Remembering the forgotten: BBC’s darkest, most offensive show


We are entering an age where we are able look back on the early 2000’s with nostalgia. There are themed club nights, themed Spotify playlists, distinct fashions that we are only now beginning to recycle. We are able to do this because we recognise that the 2000s were a different time with a fundamentally different moral and aesthetic sensibility. But not everything survives this paradigm shift, and there are cultural artefacts that will be left out of the noughties renaissance. One of these is Monkey Dust, a late-night BBC Three animated sketch show that the BBC would rather you forgot.

Whilst on the surface, Monkey Dust is an ugly cartoon sketch show that hasn’t aged well, it is far more significant. It is self-aware in its vulgarity, poking fun at the worst aspects of society in hilarious callousness treading where no contemporary comedy would dare. The show first aired from 2003 to 2005 and has not been aired on screens since, likely because most sketches portray sexism, racism, and just about anything that would result in a Twitter uproar. As a result, the series has been relinquished to the dark unmoderated corners of YouTube.

Needless to say, it would never be made today.

So what makes it so tasteless? Many recurring characters are vulgar stereotypes such as Jeff the “first time cottager” whose desperate attempts to engage in homosexual acts always end in comic misfortune. Many jokes make light of now sensitive issues like the two rubbish terrorists who go from planning their suicide in the name of Jihad to discussing trash TV and eating Findus crispy pancakes:

Who do you think will win stars in their eyes Omar?”

“They will all die in a sea of blood”

“Shall I not bother voting then?”

It is easy to accuse the show of racism but it is careful never to take sides; just as it lampoons Islamic Fundamentalism, it tears apart whitewashed Richard Curtis films for being dominated by posh trust fund babies, comically implying that all ethnic characters are forcibly removed to preserve the aura so that a cartoon Hugh Grant can prance around as his irritatingly oblivious self. This is where the brilliance of Monkey Dust lies. The show drags everyone down to its level of cynicism and pessimism to deconstruct the hidden side of contemporary morality and all its hypocrisy, always doing so with genuine wit and insight. There are sketches mocking taking shots at self-important cyclists (portrayed as alien-human hybrids who boast about being environmentally friendly whilst wearing Lycra clothes from a sweat shop), trigger happy Hollywood movies that are overtly racist, and Middle Class moralists who condemn prostitution whilst secretly harbouring paedophilic desire (watch a sketch called House Call if you dare.)

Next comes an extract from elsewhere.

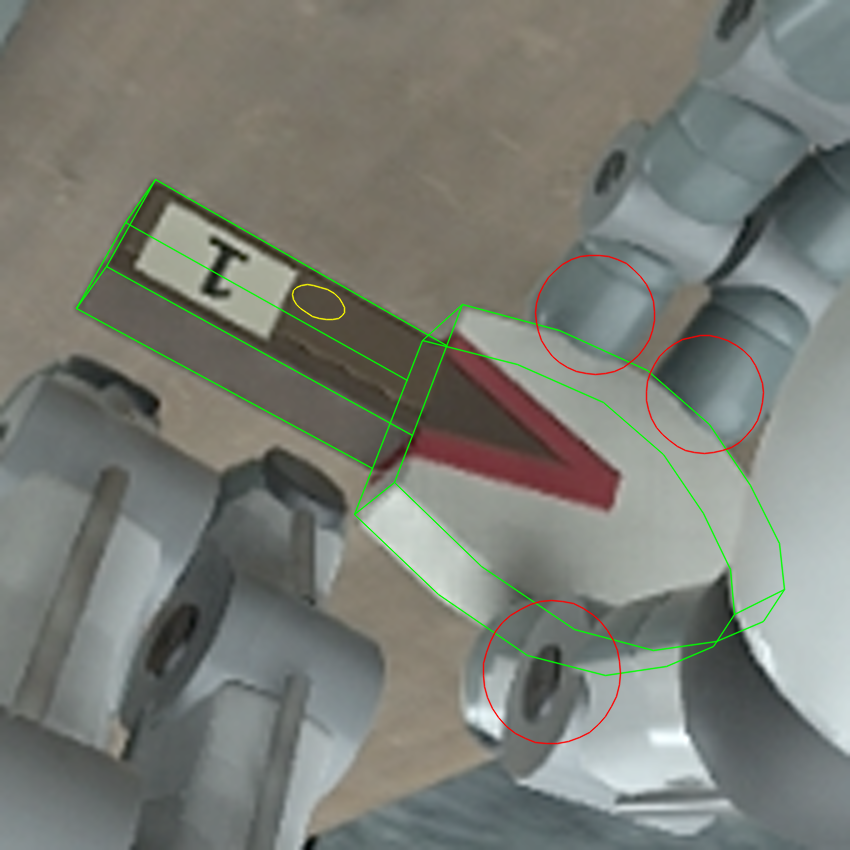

Needless to say, it would never be made today. The humour is too crass and runs the risk of causing offence despite many jokes still being painfully relevant. Another recurring gag highlights the NHS being depressingly underfunded to equally comic and tragic effect. But looking back at Monkey Dust is a strangely nostalgic experience despite the fact the show lavishes in the darkest aspects of society. The last thing its creators wanted is to make viewers long for the world it caricatures; but the show came from a Britain that hadn’t undergone the 7/7 bombings or Operation Yewtree, and consequently didn’t realise the horrors of terrorism or know the full extent of paedophilia in the entertainment industry. This is clear to see in how callous the show’s creators are in mocking these issues: nothing is too tragic that it cannot be laughed at. The same cannot be said today.

Monkey Dust is truly a relic from a lost time. It can tell us more about our society today than any pseudo political comedian ever could.